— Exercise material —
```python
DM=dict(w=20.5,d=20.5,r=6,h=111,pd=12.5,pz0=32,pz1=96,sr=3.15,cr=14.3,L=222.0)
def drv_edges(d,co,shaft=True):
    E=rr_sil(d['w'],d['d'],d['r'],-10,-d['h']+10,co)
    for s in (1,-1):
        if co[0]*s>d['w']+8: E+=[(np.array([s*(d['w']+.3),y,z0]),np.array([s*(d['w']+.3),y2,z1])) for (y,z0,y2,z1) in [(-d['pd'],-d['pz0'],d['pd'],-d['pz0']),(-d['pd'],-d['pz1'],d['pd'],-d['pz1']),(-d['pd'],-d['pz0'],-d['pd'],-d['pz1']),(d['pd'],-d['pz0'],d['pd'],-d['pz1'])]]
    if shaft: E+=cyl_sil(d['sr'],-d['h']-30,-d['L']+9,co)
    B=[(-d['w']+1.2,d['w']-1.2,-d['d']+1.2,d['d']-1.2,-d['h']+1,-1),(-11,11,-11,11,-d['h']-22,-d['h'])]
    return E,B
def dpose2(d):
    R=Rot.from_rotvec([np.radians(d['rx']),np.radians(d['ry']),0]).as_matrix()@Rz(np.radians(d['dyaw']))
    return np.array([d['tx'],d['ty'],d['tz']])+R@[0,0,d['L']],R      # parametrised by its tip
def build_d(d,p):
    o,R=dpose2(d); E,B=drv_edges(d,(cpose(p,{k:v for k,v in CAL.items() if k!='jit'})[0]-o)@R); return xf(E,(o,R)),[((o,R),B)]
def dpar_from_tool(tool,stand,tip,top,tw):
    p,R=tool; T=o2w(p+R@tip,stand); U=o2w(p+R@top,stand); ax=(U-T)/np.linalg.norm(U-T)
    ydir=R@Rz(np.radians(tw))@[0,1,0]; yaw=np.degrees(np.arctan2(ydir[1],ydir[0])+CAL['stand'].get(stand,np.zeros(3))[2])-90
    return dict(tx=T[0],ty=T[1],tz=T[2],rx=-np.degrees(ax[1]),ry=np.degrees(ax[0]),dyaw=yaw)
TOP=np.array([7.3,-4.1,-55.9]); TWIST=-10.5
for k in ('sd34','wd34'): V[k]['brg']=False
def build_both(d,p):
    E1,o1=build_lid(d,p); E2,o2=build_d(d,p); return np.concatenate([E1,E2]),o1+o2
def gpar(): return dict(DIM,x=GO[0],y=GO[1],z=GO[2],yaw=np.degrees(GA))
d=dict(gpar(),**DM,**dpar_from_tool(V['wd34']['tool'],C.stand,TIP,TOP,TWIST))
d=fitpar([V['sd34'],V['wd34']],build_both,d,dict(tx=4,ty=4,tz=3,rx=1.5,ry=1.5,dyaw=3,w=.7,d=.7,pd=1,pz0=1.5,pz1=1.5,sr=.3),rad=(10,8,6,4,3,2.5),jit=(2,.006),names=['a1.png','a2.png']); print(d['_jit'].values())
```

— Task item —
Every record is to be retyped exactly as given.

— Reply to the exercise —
```python
DM=dict(w=20.5,d=20.5,r=6,h=111,pd=12.5,pz0=32,pz1=96,sr=3.15,cr=14.3,L=222.0)
def drv_edges(d,co,shaft=True):
    E=rr_sil(d['w'],d['d'],d['r'],-10,-d['h']+10,co)
    for s in (1,-1):
        if co[0]*s>d['w']+8: E+=[(np.array([s*(d['w']+.3),y,z0]),np.array([s*(d['w']+.3),y2,z1])) for (y,z0,y2,z1) in [(-d['pd'],-d['pz0'],d['pd'],-d['pz0']),(-d['pd'],-d['pz1'],d['pd'],-d['pz1']),(-d['pd'],-d['pz0'],-d['pd'],-d['pz1']),(d['pd'],-d['pz0'],d['pd'],-d['pz1'])]]
    if shaft: E+=cyl_sil(d['sr'],-d['h']-30,-d['L']+9,co)
    B=[(-d['w']+1.2,d['w']-1.2,-d['d']+1.2,d['d']-1.2,-d['h']+1,-1),(-11,11,-11,11,-d['h']-22,-d['h'])]
    return E,B
def dpose2(d):
    R=Rot.from_rotvec([np.radians(d['rx']),np.radians(d['ry']),0]).as_matrix()@Rz(np.radians(d['dyaw']))
    return np.array([d['tx'],d['ty'],d['tz']])+R@[0,0,d['L']],R      # parametrised by its tip
def build_d(d,p):
    o,R=dpose2(d); E,B=drv_edges(d,(cpose(p,{k:v for k,v in CAL.items() if k!='jit'})[0]-o)@R); return xf(E,(o,R)),[((o,R),B)]
def dpar_from_tool(tool,stand,tip,top,tw):
    p,R=tool; T=o2w(p+R@tip,stand); U=o2w(p+R@top,stand); ax=(U-T)/np.linalg.norm(U-T)
    ydir=R@Rz(np.radians(tw))@[0,1,0]; yaw=np.degrees(np.arctan2(ydir[1],ydir[0])+CAL['stand'].get(stand,np.zeros(3))[2])-90
    return dict(tx=T[0],ty=T[1],tz=T[2],rx=-np.degrees(ax[1]),ry=np.degrees(ax[0]),dyaw=yaw)
TOP=np.array([7.3,-4.1,-55.9]); TWIST=-10.5
for k in ('sd34','wd34'): V[k]['brg']=False
def build_both(d,p):
    E1,o1=build_lid(d,p); E2,o2=build_d(d,p); return np.concatenate([E1,E2]),o1+o2
def gpar(): return dict(DIM,x=GO[0],y=GO[1],z=GO[2],yaw=np.degrees(GA))
d=dict(gpar(),**DM,**dpar_from_tool(V['wd34']['tool'],C.stand,TIP,TOP,TWIST))
d=fitpar([V['sd34'],V['wd34']],build_both,d,dict(tx=4,ty=4,tz=3,rx=1.5,ry=1.5,dyaw=3,w=.7,d=.7,pd=1,pz0=1.5,pz1=1.5,sr=.3),rad=(10,8,6,4,3,2.5),jit=(2,.006),names=['a1.png','a2.png']); print(d['_jit'].values())
```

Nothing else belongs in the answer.